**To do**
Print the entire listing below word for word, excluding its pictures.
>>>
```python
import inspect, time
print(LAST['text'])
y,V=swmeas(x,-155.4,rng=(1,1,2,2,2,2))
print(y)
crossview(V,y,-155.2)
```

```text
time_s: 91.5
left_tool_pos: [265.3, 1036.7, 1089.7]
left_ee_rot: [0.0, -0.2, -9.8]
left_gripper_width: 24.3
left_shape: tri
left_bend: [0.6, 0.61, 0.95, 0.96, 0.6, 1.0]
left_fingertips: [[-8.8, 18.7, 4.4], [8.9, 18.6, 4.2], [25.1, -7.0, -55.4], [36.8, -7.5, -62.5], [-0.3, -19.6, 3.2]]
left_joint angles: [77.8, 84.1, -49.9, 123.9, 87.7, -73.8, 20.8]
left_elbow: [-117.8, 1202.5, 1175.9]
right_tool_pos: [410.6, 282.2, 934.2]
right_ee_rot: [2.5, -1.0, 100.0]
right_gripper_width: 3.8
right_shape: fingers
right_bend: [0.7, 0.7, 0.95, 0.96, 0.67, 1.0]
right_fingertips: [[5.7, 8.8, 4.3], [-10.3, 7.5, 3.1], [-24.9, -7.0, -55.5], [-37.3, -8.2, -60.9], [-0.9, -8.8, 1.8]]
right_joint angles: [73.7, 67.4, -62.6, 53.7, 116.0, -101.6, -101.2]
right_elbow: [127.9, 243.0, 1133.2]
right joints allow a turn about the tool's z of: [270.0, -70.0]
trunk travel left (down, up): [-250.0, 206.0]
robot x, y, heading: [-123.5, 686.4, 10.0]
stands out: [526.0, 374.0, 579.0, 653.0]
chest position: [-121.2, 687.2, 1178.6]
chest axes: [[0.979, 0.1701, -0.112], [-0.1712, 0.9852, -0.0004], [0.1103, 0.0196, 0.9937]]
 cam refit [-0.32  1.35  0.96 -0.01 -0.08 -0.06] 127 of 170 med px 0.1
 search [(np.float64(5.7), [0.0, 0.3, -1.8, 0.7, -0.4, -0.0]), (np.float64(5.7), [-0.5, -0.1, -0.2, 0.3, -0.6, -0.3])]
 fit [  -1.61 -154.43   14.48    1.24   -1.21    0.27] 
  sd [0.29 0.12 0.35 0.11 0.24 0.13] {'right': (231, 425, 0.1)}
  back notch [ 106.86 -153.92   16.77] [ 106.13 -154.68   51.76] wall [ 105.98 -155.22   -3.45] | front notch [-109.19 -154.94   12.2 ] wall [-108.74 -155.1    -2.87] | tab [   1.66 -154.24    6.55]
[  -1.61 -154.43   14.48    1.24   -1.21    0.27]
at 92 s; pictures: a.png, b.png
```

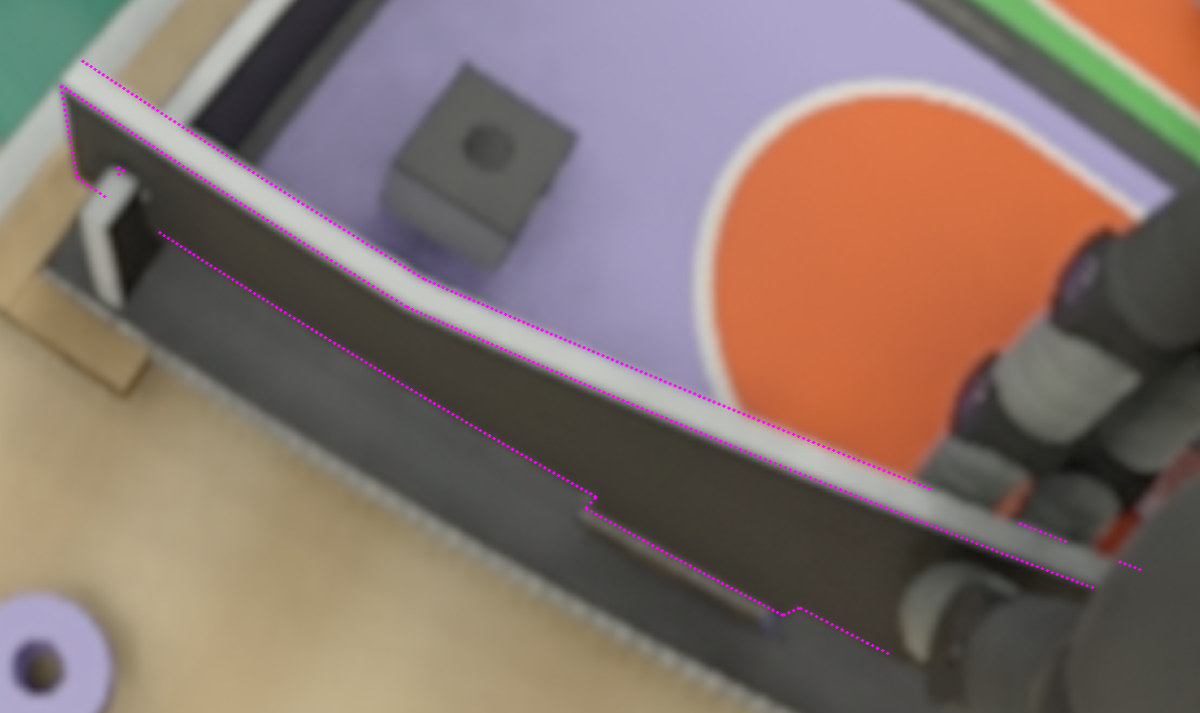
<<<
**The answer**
```python
import inspect, time
print(LAST['text'])
y,V=swmeas(x,-155.4,rng=(1,1,2,2,2,2))
print(y)
crossview(V,y,-155.2)
```

```text
time_s: 91.5
left_tool_pos: [265.3, 1036.7, 1089.7]
left_ee_rot: [0.0, -0.2, -9.8]
left_gripper_width: 24.3
left_shape: tri
left_bend: [0.6, 0.61, 0.95, 0.96, 0.6, 1.0]
left_fingertips: [[-8.8, 18.7, 4.4], [8.9, 18.6, 4.2], [25.1, -7.0, -55.4], [36.8, -7.5, -62.5], [-0.3, -19.6, 3.2]]
left_joint angles: [77.8, 84.1, -49.9, 123.9, 87.7, -73.8, 20.8]
left_elbow: [-117.8, 1202.5, 1175.9]
right_tool_pos: [410.6, 282.2, 934.2]
right_ee_rot: [2.5, -1.0, 100.0]
right_gripper_width: 3.8
right_shape: fingers
right_bend: [0.7, 0.7, 0.95, 0.96, 0.67, 1.0]
right_fingertips: [[5.7, 8.8, 4.3], [-10.3, 7.5, 3.1], [-24.9, -7.0, -55.5], [-37.3, -8.2, -60.9], [-0.9, -8.8, 1.8]]
right_joint angles: [73.7, 67.4, -62.6, 53.7, 116.0, -101.6, -101.2]
right_elbow: [127.9, 243.0, 1133.2]
right joints allow a turn about the tool's z of: [270.0, -70.0]
trunk travel left (down, up): [-250.0, 206.0]
robot x, y, heading: [-123.5, 686.4, 10.0]
stands out: [526.0, 374.0, 579.0, 653.0]
chest position: [-121.2, 687.2, 1178.6]
chest axes: [[0.979, 0.1701, -0.112], [-0.1712, 0.9852, -0.0004], [0.1103, 0.0196, 0.9937]]
 cam refit [-0.32  1.35  0.96 -0.01 -0.08 -0.06] 127 of 170 med px 0.1
 search [(np.float64(5.7), [0.0, 0.3, -1.8, 0.7, -0.4, -0.0]), (np.float64(5.7), [-0.5, -0.1, -0.2, 0.3, -0.6, -0.3])]
 fit [  -1.61 -154.43   14.48    1.24   -1.21    0.27] 
  sd [0.29 0.12 0.35 0.11 0.24 0.13] {'right': (231, 425, 0.1)}
  back notch [ 106.86 -153.92   16.77] [ 106.13 -154.68   51.76] wall [ 105.98 -155.22   -3.45] | front notch [-109.19 -154.94   12.2 ] wall [-108.74 -155.1    -2.87] | tab [   1.66 -154.24    6.55]
[  -1.61 -154.43   14.48    1.24   -1.21    0.27]
at 92 s; pictures: a.png, b.png
```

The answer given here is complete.